Turquía anunció este martes que está llevando adelante negociaciones con el grupo islamista palestino Hamás para conseguir la liberación de cerca de 200 personas secuestradas en Israel y llevadas a Gaza, en una de las primeras e intensas iniciativas diplomáticas para solucionar el problema.
Turquía propuso desde el inicio de la crisis su ayuda para mediar en la liberación de estos rehenes capturados en la ofensiva sin precedentes del 7 de octubre y que ahora están bajo bombardeos israelíes en el enclave palestino.
El ministro de Relaciones Exteriores turco, Hakan Fidan, informó desde el Líbano que su país recibió pedidos de varias naciones para que gestione la liberación de sus ciudadanos.
“Empezamos a hablar, en particular con el ala política de Hamás”, declaró Fidan en una conferencia de prensa junto a su homólogo libanés, Abdalá Buhabib.
“Nuestros esfuerzos continúan, en particular para la liberación de los extranjeros, los civiles y los niños”, agregó el canciller turco, que en la víspera sostuvo una conversación con el jefe de Hamás, Ismail Haniyeh, sobre los secuestrados.
La presidencia de Turquía anunció la semana pasada que inició un diálogo con Hamás para conseguir la liberación de los rehenes, muchos israelíes, pero también personas de otros países o con doble nacionalidad.
Estos secuestrados fueron apresados en la sangrienta ofensiva lanzada desde la Franja de Gaza, el ataque más mortífero sufrido por Israel desde su fundación hace 75 años que ya dejó más de 1.400 muertos, la mayoría civiles.
Israel prometió “aniquilar” a Hamás y lanza incesantes bombardeos contra Gaza que dejaron al menos 3.000 muertos, la mayoría civiles.
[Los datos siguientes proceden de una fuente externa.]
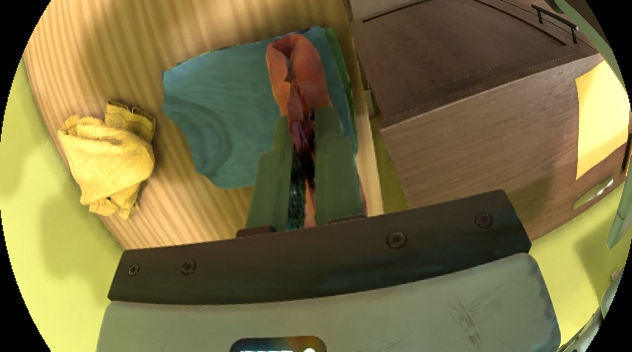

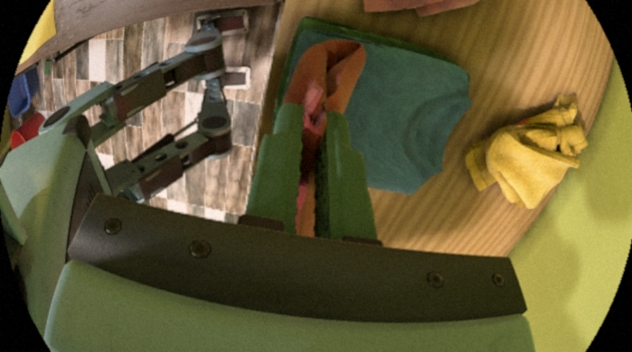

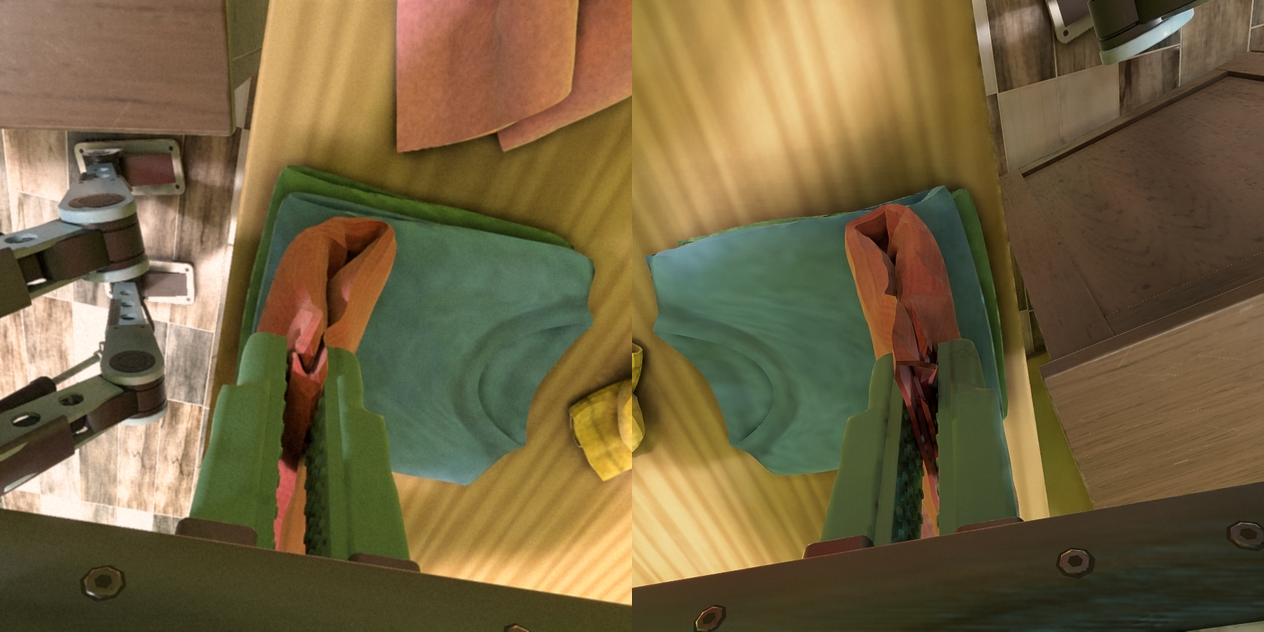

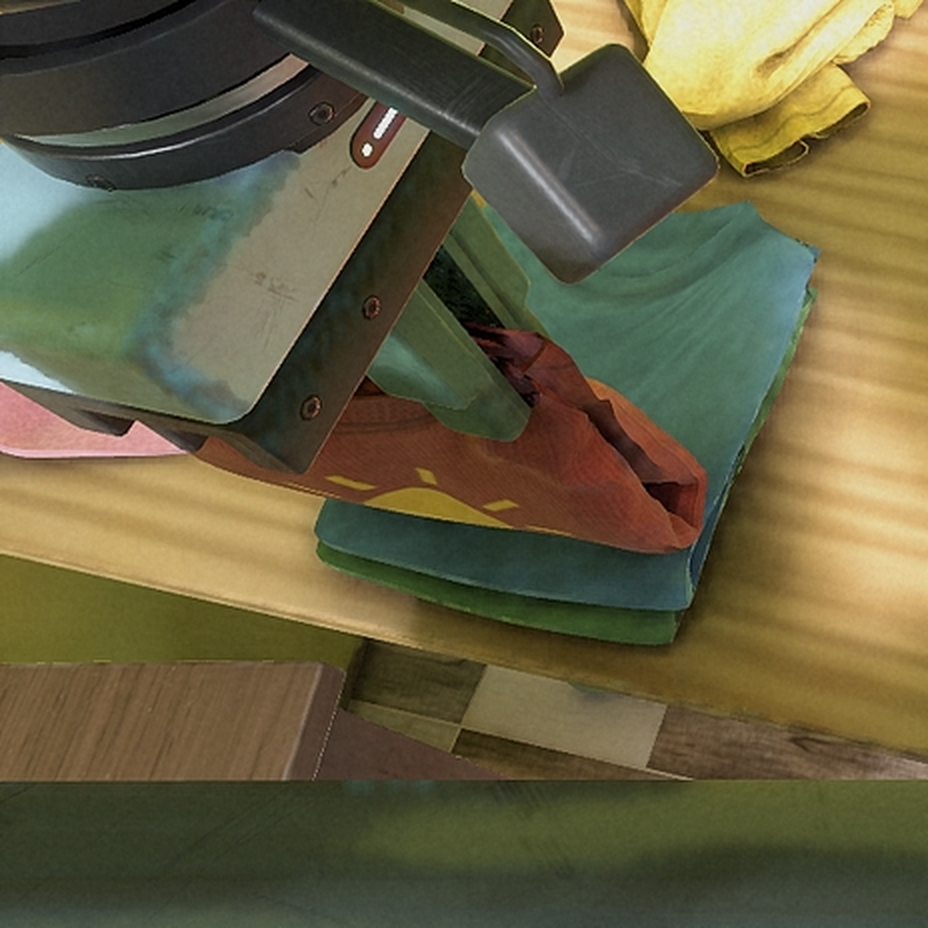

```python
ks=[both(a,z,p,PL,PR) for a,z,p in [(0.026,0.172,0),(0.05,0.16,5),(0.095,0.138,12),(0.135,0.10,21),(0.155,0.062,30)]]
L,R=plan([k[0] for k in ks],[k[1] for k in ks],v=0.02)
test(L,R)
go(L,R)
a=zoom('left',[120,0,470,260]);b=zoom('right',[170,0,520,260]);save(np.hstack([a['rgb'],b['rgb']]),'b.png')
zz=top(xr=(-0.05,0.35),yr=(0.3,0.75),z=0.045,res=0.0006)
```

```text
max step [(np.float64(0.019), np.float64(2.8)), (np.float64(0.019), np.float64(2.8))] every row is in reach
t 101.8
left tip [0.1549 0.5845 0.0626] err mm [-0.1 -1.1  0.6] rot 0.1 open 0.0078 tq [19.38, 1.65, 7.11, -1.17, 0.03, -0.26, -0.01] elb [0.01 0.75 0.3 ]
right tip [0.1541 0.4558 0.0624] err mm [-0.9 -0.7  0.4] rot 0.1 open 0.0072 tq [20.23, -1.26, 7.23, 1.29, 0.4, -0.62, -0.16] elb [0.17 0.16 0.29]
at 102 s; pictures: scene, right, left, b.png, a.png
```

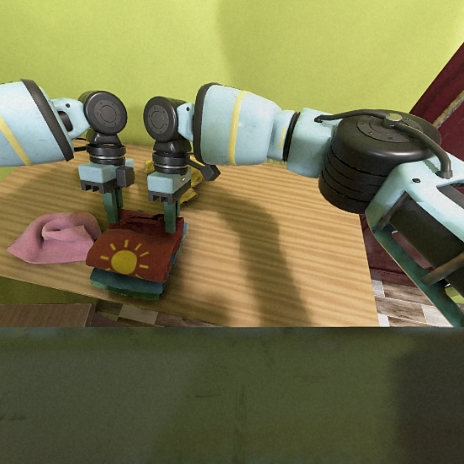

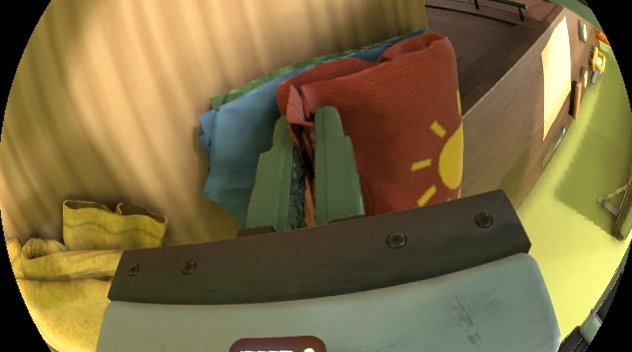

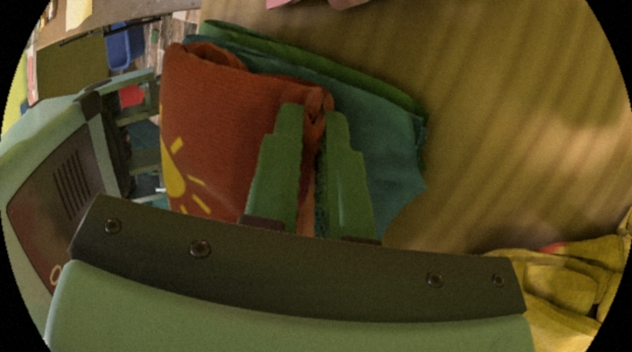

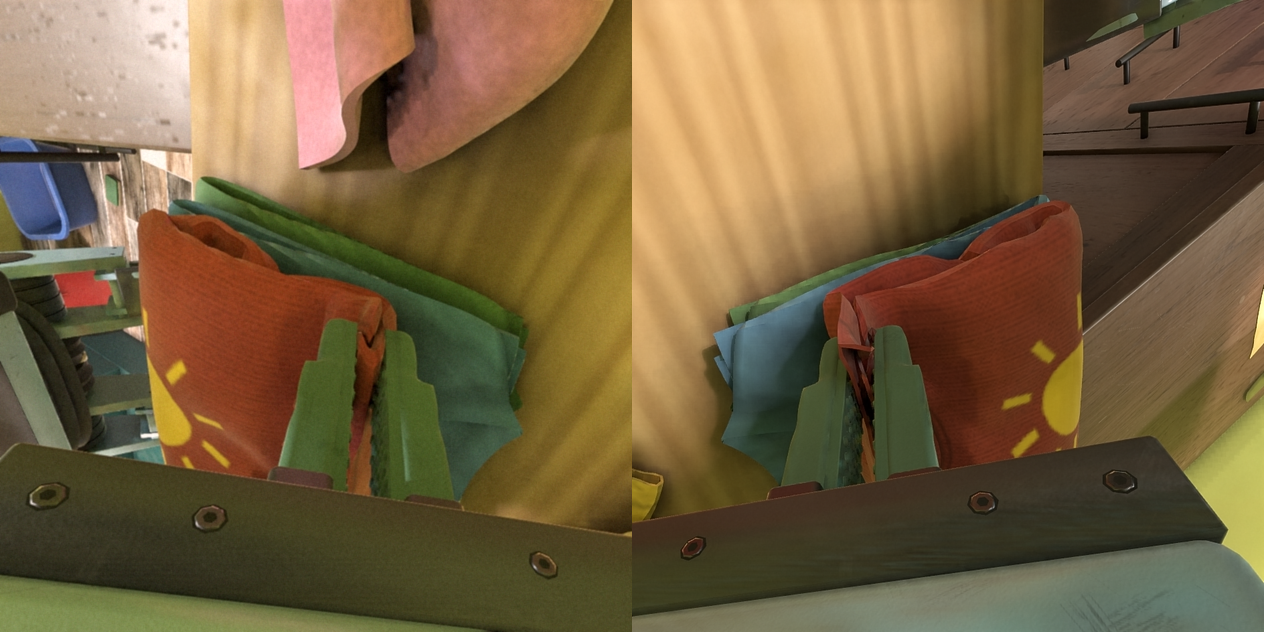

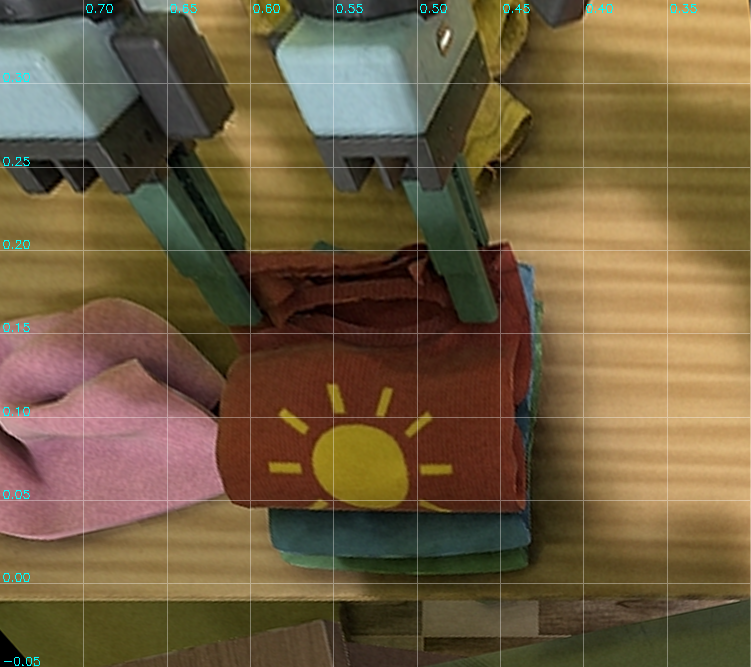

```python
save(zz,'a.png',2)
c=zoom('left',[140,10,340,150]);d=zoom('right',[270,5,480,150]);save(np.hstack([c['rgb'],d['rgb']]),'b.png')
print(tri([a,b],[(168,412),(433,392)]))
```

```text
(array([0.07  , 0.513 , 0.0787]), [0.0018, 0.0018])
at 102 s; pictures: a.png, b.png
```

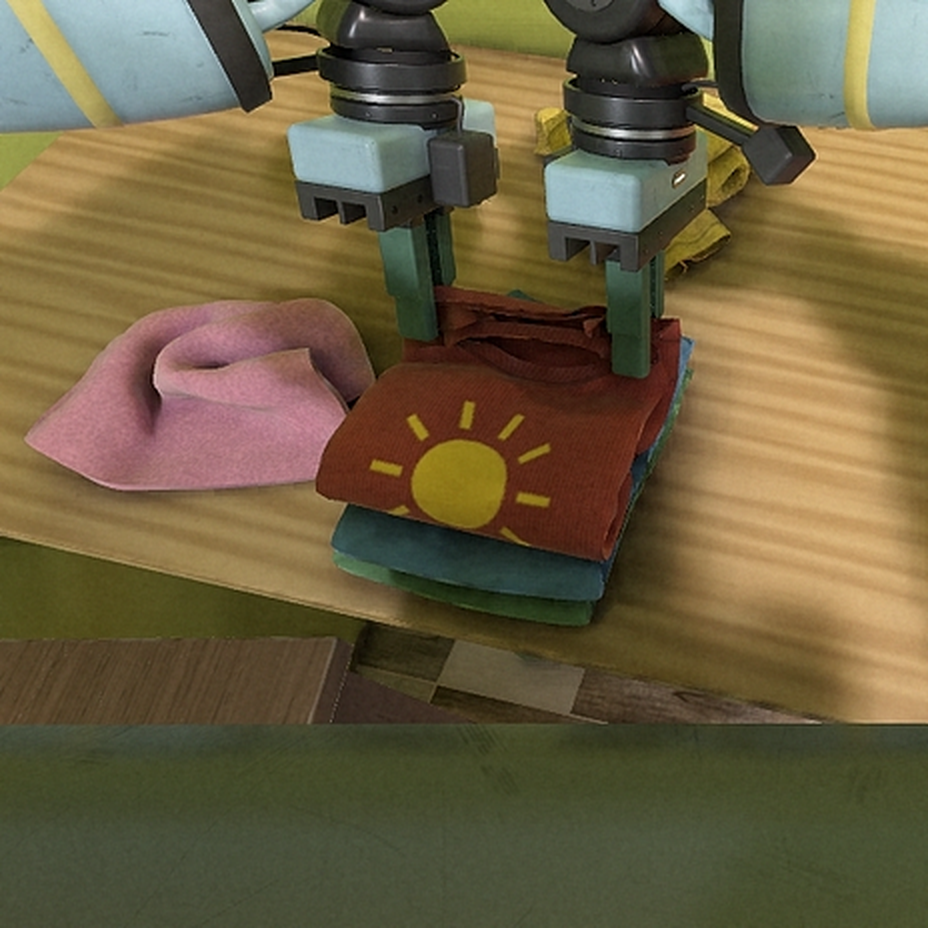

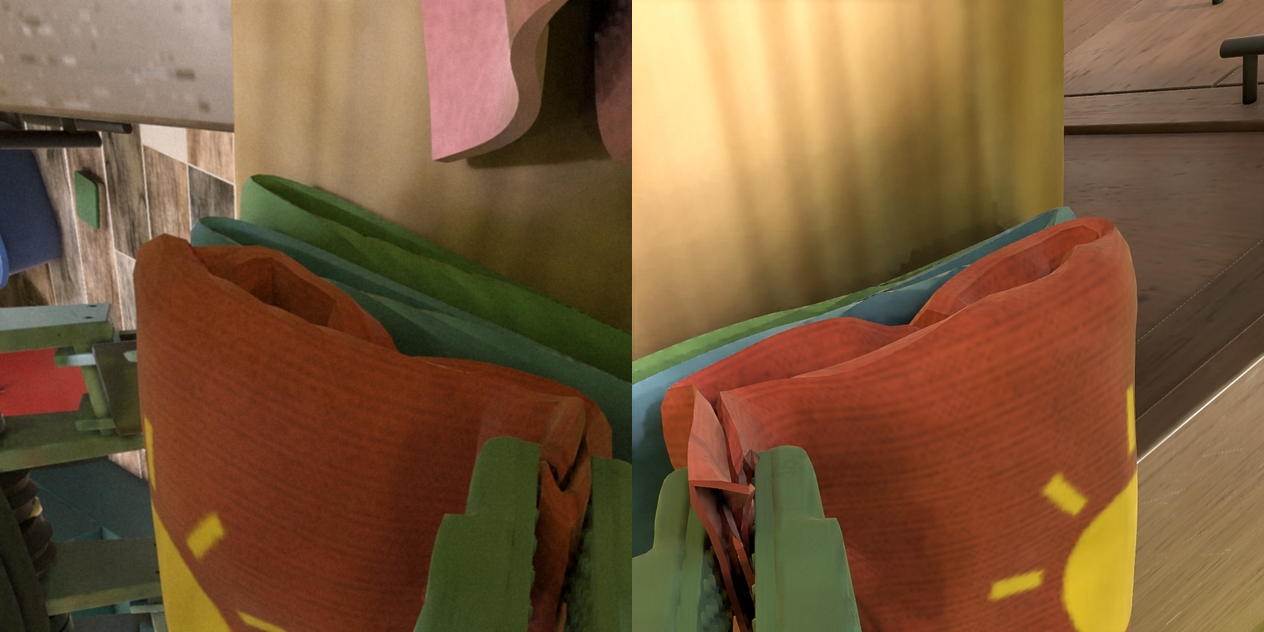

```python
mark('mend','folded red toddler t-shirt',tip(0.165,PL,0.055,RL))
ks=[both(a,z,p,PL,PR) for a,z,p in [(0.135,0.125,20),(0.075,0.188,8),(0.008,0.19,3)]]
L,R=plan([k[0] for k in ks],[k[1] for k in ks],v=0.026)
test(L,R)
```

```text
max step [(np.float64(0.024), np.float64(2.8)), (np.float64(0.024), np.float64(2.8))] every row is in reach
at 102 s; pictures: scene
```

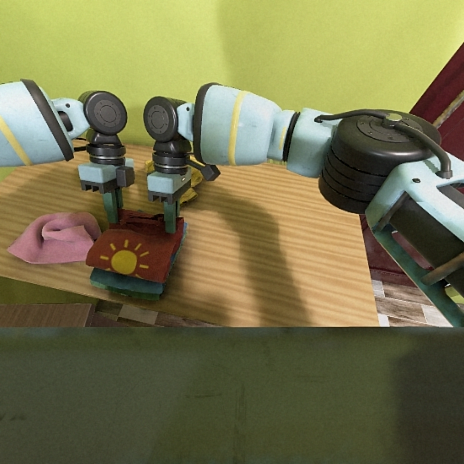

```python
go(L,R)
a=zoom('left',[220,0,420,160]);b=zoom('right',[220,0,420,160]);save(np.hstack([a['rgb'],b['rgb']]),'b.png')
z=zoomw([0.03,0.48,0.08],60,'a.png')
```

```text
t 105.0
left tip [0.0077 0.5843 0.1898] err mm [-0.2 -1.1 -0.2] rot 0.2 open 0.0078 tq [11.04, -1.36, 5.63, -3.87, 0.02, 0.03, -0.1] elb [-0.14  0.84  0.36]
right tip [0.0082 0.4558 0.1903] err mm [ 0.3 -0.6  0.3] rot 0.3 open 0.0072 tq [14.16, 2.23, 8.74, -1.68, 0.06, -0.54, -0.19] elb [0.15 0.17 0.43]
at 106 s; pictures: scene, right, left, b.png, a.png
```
Las familias de los rehenes viven una aguda angustia ya que Hamás informó que varios de ellos murieron y el ejército israelí indicó el sábado que encontró cadáveres de algunos rehenes durante incursiones en la Franja de Gaza. Las presiones de los familiares sobre el gobierno israelí para que busque una solución son cada vez más fuertes.
Ankara multiplicó sus gestiones con dirigentes de países árabes y occidentales para la liberación de los secuestrados, que según el ejército israelí son 199 y que Hamás afirma que son 250.
El presidente de Francia, Emmanuel Macron, informó también este martes que hay intensas conversaciones para liberar a los rehenes.
“Quiero ser muy prudente para no poner en peligro las intensas negociaciones en curso”, indicó Macron en una conferencia de prensa desde Albania.
“Están avanzando y seguimos estas conversaciones hora a hora”, afirmó. Y precisó que Francia está en contacto con las autoridades israelíes, pero también con “potencias amigas que son intermediarios con Hamás para obtener la liberación” de sus ciudadanos secuestrados y de todos los rehenes.
Una súplica
Justo antes de que Macron pronunciara estas declaraciones, Keren Shem, cuya hija Mía es una francoisraelí que está secuestrada por Hamás, instó a los “dirigentes del mundo” a que trabajen para liberarla.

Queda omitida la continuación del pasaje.